Over the years, however, these APMC-driven markets had become barriers for farmers to get a fair price for their produce as they were forced to sell it through these committees.

The APMC system primarily rests upon a commission-based network. Only licenced intermediaries can operate in these markets. These intermediaries include commission agents, wholesales, transporters, railway agents and storage agents, among others.


In December 2010, the Competition Commission found out that nearly 20 per cent of that month’s total onion trading at the Lasalgoan APMC, Asia’s largest onion market in Maharashtra’s Nashik, was accounted for by one firm.


This resulted in a large “price spread”, meaning many groups of middlemen pocketed their share before it reached the final consumer, leaving a yawning gap between the price the farmer received and the eventual retail selling price.

A 2012 report by the National Council of Applied Economic Research identified collusion as a major hurdle in fair trade, with a handful of traders monopolising almost all big markets.

The government has now said that the new central law— Farmers’ Produce Trade and Commerce (Promotion and Facilitation) Act, 2020—will enable farmers to sell their produce at attractive prices.

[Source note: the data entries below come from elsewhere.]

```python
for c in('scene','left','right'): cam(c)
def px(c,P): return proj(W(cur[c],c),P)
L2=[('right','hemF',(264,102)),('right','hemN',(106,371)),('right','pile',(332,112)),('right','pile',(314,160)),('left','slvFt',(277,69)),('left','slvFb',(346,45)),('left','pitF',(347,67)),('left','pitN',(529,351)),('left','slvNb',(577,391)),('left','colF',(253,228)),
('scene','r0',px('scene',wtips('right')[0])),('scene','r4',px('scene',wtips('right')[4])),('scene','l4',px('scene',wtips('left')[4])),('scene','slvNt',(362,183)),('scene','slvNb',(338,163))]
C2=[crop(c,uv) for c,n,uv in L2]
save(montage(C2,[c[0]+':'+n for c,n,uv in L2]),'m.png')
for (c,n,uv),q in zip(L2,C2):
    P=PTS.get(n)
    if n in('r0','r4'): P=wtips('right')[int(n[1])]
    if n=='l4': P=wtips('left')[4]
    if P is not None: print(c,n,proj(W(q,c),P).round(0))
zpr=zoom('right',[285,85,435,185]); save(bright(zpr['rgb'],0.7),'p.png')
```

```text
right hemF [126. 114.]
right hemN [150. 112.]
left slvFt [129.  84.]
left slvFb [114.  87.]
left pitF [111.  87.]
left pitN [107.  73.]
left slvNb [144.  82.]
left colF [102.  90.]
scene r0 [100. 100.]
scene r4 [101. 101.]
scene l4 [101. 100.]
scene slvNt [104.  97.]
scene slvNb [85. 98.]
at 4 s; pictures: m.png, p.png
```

The new law will also remove barriers in inter-state trade, allowing farmers from UP, for instance, to sell to buyers and merchants in Gujarat through an e-trading framework.

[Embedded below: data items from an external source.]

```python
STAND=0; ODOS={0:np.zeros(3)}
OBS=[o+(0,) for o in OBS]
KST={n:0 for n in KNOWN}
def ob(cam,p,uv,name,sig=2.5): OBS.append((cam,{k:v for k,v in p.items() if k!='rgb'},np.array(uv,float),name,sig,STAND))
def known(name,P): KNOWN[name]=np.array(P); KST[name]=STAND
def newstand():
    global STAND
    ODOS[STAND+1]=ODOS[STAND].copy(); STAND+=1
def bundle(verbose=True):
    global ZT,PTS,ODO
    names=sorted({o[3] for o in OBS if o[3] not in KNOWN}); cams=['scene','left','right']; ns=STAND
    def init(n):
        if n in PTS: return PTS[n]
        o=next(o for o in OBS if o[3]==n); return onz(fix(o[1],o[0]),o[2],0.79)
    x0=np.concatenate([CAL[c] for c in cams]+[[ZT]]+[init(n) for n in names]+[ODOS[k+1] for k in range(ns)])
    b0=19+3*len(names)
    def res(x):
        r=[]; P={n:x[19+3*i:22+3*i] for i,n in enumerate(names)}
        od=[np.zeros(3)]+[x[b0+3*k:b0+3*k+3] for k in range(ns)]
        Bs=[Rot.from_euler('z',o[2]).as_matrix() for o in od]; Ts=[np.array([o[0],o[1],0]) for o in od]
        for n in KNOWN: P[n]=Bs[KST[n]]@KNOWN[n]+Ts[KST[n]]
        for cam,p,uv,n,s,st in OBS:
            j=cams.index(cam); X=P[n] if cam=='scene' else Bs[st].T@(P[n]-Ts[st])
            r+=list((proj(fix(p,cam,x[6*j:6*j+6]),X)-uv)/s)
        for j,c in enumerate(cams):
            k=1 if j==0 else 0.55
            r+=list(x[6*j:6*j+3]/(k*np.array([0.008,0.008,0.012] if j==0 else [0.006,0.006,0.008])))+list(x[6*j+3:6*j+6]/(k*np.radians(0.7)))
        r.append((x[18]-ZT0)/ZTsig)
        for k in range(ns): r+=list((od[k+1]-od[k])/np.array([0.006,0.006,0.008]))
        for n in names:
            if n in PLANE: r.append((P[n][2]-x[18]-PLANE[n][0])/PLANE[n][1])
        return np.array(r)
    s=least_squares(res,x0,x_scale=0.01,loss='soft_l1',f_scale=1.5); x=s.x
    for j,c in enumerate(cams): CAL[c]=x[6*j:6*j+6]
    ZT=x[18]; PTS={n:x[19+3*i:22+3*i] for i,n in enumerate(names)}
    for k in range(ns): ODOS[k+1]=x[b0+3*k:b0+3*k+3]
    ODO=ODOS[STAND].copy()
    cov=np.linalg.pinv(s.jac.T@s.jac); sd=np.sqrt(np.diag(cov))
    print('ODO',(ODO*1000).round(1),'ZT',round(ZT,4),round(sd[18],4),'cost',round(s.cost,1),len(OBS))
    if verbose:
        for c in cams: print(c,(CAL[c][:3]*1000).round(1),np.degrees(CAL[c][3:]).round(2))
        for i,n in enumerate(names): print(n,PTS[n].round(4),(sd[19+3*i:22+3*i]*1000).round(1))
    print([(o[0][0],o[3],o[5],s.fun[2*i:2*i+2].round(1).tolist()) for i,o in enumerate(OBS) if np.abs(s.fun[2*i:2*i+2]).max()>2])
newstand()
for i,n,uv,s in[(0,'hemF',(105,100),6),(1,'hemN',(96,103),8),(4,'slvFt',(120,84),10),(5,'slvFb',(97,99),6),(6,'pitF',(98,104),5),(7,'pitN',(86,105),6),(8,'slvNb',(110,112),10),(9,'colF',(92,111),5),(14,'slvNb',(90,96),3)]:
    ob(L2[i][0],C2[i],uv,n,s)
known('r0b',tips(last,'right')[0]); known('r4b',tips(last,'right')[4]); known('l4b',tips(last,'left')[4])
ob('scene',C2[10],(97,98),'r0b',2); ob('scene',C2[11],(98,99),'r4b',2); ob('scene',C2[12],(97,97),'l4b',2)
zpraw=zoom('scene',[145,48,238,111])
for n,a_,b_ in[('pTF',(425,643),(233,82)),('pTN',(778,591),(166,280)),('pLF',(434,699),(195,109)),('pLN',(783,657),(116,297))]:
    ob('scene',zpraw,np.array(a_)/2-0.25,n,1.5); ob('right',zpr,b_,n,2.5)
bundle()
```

The Network 18 survey showed that nearly six out of ten (56.59 per cent) respondents believe it was time for the protests to be called off. More than half (53.6 per cent) of the farmers surveyed said they supported the new farm reform laws, while less than a third (30.6 per cent) do not support and another 15.8 per cent were not sure.

Nearly half (48. 71 per cent) of the respondents believe that protests against the farm reform laws were politically motivated while about a third (32.59 per cent) believe these are not politically motivated, while about a fifth (18.70 per cent) said they were not sure.

More than half of the respondents (52.69 per cent) believe that the protesting farmers should not insist on repeal of the farm reform laws.
A majority of the respondents (53.94 per cent) also supported the government's offer of a written assurance that minimum support prices (MSP) would continue.

Protesting farmers fear that the new law could imply that the government will, eventually, stop buying from them at MSPs, leaving peasants at the mercy of large corporations.

MSPs, which began with the Green Revolution, is the price at which the government buys crops from farmers. It acts as a kind of guaranteed floor price, aimed to prevent distress sale by farmers.


Farmers want a law guaranteeing that all major produce will be bought at these government-fixed prices. The idea is to ensure that no minimum state-set prices for all major farm produce.


The government has already offered broad concessions to farmers, proposing to amend two farm-reform laws, and offered in writing an assurance to continue the system of minimum support prices (MSP).
Protesting farmers have also opposed penalties on pollution-causing crop-stubble burning, invoked through an ordinance in October. The government has said it will come up with a solution to this issue.

In October, the government promulgated an ordinance to set up the Commission for Air Quality Management in the National Capital Region (NCR) and Adjoining Areas. The law is aimed at lowering air pollution in the NCR region that is significantly driven by burning of crop stubble.

The survey, however, showed that more than two of three respondents (66.71 per cent) disagree with the demand for withdrawal of the ordinance banning stubble burning.